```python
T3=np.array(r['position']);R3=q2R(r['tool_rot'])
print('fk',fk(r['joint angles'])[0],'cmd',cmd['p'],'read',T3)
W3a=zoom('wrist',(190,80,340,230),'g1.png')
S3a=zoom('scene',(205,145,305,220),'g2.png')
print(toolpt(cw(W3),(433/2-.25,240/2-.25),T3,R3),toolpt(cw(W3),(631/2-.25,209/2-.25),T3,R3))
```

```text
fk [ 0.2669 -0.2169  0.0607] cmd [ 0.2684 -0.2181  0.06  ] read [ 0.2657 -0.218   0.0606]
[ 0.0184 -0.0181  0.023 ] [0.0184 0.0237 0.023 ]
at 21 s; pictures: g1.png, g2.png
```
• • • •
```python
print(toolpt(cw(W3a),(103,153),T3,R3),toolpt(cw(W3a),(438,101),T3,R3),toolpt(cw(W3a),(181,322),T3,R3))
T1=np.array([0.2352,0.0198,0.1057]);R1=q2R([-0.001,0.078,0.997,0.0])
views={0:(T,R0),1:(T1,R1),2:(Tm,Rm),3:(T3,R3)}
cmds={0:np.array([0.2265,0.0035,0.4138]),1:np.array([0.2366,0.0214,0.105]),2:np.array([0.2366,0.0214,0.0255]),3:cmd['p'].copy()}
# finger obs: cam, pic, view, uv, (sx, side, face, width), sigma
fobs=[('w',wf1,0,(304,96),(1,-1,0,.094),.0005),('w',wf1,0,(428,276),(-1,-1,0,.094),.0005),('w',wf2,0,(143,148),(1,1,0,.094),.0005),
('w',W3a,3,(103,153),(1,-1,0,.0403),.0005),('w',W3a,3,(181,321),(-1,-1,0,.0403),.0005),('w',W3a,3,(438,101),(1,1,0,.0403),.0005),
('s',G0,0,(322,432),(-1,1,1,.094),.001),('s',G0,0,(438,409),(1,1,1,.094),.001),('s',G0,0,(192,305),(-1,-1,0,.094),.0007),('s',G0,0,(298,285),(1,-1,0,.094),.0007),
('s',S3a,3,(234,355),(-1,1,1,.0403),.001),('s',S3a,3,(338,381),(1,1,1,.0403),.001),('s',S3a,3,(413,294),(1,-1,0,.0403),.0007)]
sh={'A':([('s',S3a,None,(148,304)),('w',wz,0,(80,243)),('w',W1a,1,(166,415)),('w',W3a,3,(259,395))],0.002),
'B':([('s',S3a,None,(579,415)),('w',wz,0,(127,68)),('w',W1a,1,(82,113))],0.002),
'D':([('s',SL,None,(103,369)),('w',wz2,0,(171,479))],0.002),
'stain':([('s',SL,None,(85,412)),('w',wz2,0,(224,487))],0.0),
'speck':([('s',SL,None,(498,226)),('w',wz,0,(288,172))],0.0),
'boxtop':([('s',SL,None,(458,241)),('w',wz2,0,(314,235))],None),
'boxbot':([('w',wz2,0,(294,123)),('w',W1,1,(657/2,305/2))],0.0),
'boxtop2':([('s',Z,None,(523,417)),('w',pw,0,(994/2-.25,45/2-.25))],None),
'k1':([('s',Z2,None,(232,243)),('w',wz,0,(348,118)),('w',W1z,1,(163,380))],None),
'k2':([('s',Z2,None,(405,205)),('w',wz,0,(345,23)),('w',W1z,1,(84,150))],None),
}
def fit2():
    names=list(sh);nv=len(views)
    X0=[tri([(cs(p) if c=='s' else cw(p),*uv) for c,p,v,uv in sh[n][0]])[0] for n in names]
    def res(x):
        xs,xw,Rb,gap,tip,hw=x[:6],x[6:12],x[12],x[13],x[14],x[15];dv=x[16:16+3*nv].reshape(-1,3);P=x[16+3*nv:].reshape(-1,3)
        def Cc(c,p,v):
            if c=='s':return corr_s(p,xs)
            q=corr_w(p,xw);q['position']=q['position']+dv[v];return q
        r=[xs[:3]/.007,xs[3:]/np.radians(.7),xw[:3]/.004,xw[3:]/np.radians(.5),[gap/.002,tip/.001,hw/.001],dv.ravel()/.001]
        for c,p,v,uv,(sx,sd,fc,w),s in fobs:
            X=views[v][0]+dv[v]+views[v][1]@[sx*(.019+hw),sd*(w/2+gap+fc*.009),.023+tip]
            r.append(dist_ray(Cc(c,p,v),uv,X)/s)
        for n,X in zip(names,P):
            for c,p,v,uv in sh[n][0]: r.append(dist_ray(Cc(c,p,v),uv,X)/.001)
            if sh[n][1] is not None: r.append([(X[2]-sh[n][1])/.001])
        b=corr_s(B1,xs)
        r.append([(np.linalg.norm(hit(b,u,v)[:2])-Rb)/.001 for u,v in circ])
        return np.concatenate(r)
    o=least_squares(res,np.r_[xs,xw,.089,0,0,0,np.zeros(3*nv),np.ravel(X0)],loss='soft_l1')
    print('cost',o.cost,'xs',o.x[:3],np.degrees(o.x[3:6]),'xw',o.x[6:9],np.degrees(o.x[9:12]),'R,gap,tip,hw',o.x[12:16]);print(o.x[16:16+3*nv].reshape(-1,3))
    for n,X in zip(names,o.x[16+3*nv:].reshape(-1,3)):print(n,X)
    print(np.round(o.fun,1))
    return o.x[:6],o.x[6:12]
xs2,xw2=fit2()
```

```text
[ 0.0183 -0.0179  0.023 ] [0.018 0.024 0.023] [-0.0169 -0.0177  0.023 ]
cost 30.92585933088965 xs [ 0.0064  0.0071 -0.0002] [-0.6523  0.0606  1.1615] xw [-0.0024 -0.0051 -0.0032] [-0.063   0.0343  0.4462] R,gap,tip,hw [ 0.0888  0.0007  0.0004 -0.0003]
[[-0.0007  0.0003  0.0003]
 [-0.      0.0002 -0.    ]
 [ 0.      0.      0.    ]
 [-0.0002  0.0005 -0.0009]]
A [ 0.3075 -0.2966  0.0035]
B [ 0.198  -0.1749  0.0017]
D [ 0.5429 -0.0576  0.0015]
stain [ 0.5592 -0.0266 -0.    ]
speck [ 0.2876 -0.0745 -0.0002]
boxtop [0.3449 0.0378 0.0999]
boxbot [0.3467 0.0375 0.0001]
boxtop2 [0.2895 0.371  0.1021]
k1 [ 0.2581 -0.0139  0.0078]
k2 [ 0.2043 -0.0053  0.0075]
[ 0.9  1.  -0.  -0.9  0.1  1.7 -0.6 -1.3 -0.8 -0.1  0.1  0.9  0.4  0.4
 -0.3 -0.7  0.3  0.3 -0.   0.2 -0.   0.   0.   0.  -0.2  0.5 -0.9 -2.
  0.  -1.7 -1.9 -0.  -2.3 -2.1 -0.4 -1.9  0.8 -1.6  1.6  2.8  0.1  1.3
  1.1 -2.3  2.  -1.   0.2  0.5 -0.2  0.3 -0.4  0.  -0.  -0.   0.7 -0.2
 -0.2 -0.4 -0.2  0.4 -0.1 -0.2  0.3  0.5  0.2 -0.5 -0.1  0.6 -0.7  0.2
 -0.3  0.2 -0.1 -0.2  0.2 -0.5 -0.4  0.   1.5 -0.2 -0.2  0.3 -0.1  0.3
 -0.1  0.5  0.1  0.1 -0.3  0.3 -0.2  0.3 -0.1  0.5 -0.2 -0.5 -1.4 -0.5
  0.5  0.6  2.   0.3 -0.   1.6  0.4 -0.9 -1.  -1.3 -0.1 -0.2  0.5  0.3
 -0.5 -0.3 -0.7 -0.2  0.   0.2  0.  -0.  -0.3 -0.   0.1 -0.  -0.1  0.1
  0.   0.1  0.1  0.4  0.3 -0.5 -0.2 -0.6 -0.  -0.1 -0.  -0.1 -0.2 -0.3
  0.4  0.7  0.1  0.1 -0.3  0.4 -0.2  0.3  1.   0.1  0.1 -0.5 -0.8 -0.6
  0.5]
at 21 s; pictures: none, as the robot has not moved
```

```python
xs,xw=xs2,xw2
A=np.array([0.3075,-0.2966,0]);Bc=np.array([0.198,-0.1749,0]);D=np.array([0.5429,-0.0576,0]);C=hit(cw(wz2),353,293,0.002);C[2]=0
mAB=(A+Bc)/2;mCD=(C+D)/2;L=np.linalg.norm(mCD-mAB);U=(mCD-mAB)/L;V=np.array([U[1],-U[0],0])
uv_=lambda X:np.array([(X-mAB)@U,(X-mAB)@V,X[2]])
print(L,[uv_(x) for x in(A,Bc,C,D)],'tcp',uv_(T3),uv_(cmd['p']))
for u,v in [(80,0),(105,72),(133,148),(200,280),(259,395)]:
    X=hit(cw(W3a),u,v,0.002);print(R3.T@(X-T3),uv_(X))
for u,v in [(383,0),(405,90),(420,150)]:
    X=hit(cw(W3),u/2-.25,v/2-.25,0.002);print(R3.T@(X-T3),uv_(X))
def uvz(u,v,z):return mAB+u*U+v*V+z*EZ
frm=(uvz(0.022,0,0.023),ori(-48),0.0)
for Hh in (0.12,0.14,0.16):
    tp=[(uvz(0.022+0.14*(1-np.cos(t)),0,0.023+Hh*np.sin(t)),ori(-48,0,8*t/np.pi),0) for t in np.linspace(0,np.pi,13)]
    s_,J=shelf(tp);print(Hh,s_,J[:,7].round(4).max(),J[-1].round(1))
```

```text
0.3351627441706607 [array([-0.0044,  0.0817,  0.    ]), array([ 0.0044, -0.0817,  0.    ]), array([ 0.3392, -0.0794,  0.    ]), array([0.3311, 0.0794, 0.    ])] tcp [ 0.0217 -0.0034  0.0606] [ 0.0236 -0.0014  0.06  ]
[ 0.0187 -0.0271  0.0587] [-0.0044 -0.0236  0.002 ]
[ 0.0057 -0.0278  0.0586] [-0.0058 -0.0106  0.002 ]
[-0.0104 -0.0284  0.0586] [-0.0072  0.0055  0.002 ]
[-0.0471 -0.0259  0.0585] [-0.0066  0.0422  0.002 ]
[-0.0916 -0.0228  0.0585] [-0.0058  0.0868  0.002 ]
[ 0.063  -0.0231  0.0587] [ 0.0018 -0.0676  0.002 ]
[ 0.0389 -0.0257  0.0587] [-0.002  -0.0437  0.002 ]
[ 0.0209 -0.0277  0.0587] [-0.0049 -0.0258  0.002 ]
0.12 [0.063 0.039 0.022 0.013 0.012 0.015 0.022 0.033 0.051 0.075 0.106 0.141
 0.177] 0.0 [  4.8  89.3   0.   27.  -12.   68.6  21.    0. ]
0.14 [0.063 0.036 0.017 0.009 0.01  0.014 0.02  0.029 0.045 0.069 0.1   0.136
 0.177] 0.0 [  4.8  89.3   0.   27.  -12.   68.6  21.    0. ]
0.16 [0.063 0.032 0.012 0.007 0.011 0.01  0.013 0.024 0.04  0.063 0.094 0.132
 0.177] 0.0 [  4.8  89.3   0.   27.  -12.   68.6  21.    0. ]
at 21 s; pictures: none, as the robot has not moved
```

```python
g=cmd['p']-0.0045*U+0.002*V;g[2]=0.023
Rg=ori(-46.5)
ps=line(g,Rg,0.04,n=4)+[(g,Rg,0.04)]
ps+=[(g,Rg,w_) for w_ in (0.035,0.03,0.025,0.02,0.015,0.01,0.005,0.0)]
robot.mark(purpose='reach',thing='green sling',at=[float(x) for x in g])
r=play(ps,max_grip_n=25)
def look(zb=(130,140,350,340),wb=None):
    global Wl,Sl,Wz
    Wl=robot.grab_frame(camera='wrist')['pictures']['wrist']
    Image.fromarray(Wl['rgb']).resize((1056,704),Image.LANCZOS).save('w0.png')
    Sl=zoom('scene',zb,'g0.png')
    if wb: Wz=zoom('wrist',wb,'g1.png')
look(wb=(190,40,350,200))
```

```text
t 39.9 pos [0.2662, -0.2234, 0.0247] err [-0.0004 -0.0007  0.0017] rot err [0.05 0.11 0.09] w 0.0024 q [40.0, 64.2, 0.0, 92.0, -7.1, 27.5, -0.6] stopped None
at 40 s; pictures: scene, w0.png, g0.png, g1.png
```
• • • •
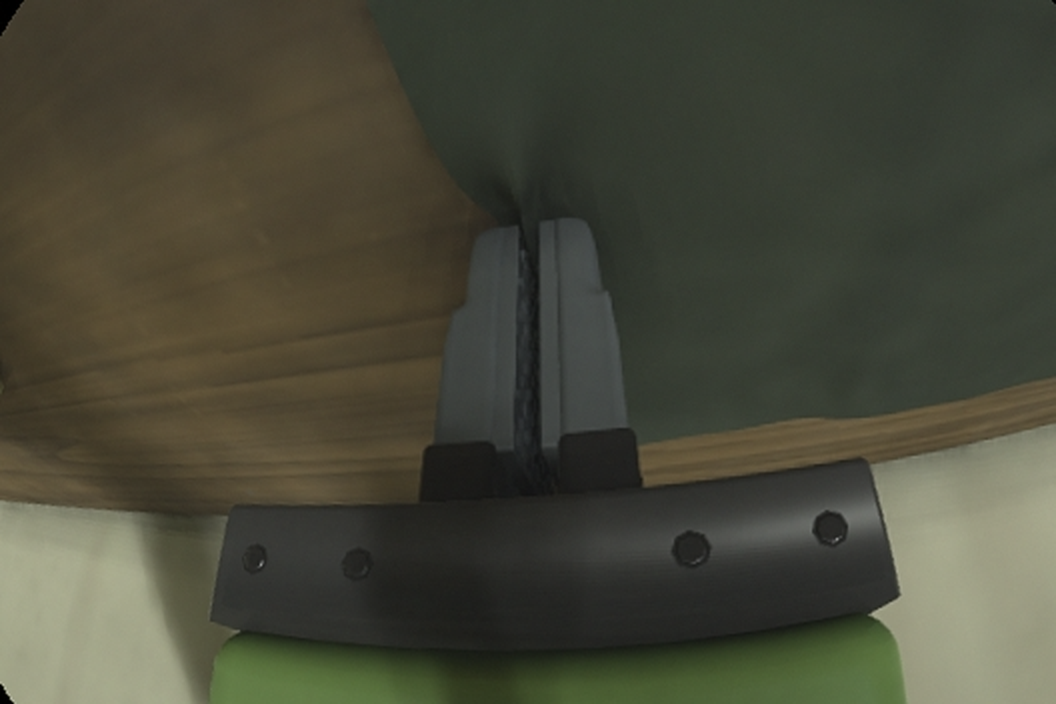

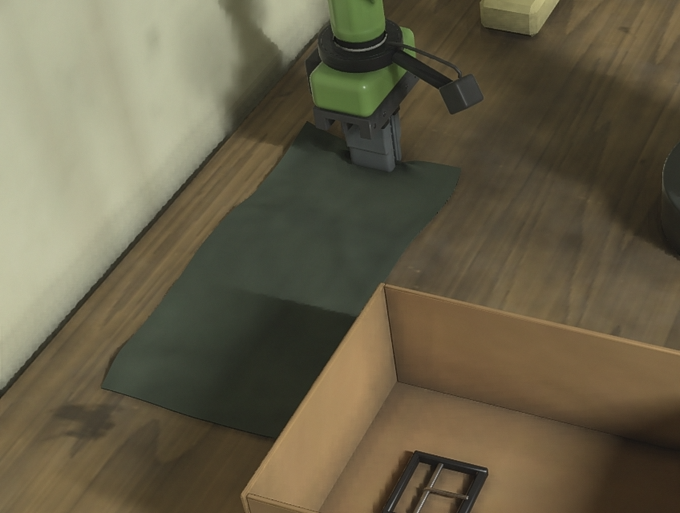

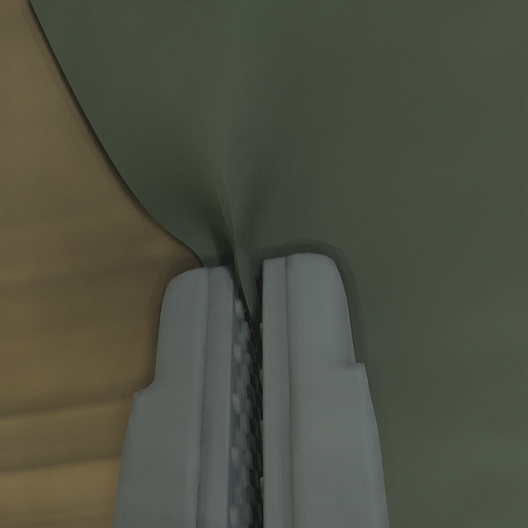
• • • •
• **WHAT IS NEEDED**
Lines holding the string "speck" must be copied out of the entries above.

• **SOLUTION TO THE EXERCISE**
'speck':([('s',SL,None,(498,226)),('w',wz,0,(288,172))],0.0),
speck [ 0.2876 -0.0745 -0.0002]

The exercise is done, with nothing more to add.